Такое христианство равно враждебно как доктринерскому аскетизму гностиков, так и моральной распущенности, которой предаются иные его представители, и поэтому противоположно поверхностному, внешнему христианству. Противоположно потому, что христианство истинного христианина внутри его души, оно может быть внутри любой формы человеческой жизни, если только соответствует разуму. В книге «Кто из богатых спасется?» («Quis dives salvetur?») Климент показал, что всякий богач может спастись, если его богатство — не хозяин его души, а орудие, которым он пользуется в благих целях. Греческая мудрость? Несомненно. Но в еще большей степени мудрость христианская.
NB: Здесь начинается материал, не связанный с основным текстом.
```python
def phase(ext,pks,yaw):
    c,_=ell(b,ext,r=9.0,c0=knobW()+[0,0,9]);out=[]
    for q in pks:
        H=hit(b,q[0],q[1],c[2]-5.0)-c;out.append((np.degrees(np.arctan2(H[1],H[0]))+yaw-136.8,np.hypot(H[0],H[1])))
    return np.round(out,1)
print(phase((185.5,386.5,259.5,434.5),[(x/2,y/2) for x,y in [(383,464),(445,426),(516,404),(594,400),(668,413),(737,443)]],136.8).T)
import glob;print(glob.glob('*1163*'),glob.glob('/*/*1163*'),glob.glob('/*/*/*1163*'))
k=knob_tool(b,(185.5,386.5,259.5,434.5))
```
Даже когда поведение христианина подобно поведению греческого мудреца, у него другие мотивы. Следовательно, это другая мудрость. Дух христианской морали — в удалении от мира ради любви к Богу. Христианство внушает своим беднякам, что они так же богаты, как самые богатые, а своим богачам — что они так же бедны, как самые бедные; сугубо христианская мораль умеренности Климента отражает глубокое убеждение в том, что внешний характер наших поступков не является последним критерием их моральности.
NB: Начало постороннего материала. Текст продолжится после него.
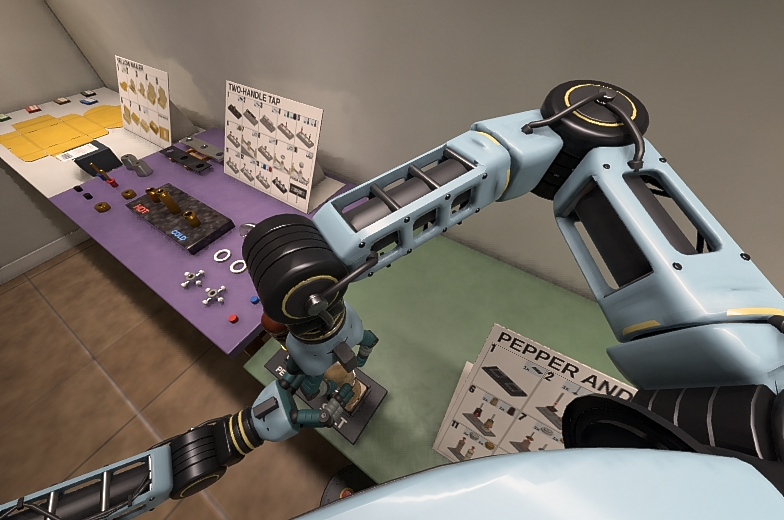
Слово обратило христианина; Слово его воспитало; теперь Слово может его научить, если только ученик способен учиться. Вслед за Педагогом нравов приходит Учитель разума, которого нас приглашают послушать в «Строматах». Это произведение является как бы защитительной речью в суде, но pro domo78. Подобно всякой религиозной общине христианская церковь Александрии включала и ученых людей, и простых. Последних было больше, чем первых. Как гораздо позже братья по вере будут упрекать Альберта Великого, так и тогда, и с той же язвительностью, простые христиане Александрии упрекали Климента в том, что он впустую тратит время на философствование. Они требовали «одной, чистейшей веры» («Строматы», 1,43); причем не отягощенной не только философией, но и всякими рассуждениями, даже теологическими. Для этих первых представителей sancta simplicitas79 гностики служили примером и доказательством вреда всякой философии; Климент утверждает, что для них философия была пугалом. Говоря точнее, они считали, что христианин должен бежать от нее, как от всякого соприкосновения с мятежными силами, которые ведут во Вселенной борьбу против Бога.
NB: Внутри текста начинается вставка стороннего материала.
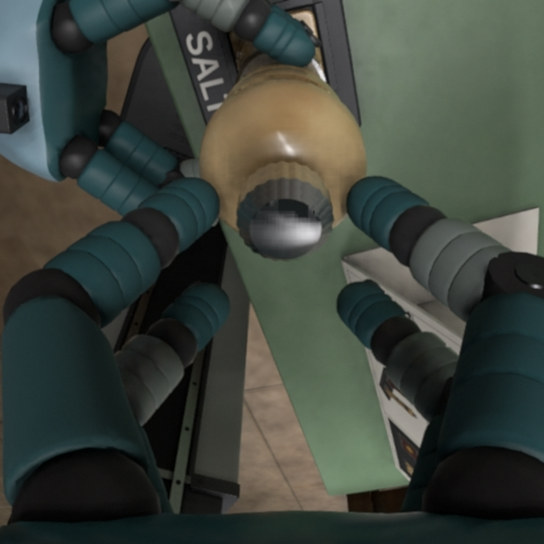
Основная задача «Стромат» — показать, что философия сама по себе хорошая вещь, потому что ее появления пожелал Бог. В Ветхом Завете (Исх. 28:3) Бог говорит о людях, чей разум мудр80 и которых Он исполнил духа премудрости.
Эту фразу следует понимать двояко. С одной стороны, здесь имеются в виду чувственные восприятия ремесленников, так как известно, насколько совершенны осязание гончара, обоняние парфюмера, слух музыканта, зрение ювелира. Но те, кто предается ученым занятиям, тоже нуждаются в особом чувственном восприятии, в разуме, чтобы понять стилистические приемы поэтов, периоды ораторов и силлогизмы диалектиков. Поскольку эта способность — дар Бога, так же, впрочем, как смелость и упорство, необходимые для того, чтобы воспитать ее в себе и ею пользоваться, то невозможно допустить, будто философия — Божье творение — зла и мерзостна пред Богом.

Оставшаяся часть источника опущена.